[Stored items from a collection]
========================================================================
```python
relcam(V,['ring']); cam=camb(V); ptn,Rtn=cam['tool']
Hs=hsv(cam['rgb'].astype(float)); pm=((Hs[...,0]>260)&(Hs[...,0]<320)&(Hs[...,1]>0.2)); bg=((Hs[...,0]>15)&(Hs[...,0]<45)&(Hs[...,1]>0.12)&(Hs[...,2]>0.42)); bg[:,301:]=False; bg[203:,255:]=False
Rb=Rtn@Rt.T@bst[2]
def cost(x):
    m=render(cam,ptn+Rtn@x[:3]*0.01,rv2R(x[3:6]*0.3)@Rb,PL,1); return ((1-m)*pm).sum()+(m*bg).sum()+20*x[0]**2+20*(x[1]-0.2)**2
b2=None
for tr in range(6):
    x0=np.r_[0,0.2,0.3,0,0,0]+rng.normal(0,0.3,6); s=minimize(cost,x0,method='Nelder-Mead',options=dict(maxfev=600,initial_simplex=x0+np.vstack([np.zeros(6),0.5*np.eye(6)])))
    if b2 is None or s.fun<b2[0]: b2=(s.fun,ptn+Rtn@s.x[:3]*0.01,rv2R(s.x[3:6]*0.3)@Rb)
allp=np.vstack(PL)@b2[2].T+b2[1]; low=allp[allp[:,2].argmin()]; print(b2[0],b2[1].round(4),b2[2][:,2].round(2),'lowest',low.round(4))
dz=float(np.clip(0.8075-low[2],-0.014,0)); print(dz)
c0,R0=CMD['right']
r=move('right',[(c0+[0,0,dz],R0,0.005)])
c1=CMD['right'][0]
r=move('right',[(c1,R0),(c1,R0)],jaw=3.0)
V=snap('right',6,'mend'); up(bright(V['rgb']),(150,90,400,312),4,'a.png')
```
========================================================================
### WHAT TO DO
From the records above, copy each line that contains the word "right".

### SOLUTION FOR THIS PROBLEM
c0,R0=CMD['right']
r=move('right',[(c0+[0,0,dz],R0,0.005)])
c1=CMD['right'][0]
r=move('right',[(c1,R0),(c1,R0)],jaw=3.0)
V=snap('right',6,'mend'); up(bright(V['rgb']),(150,90,400,312),4,'a.png')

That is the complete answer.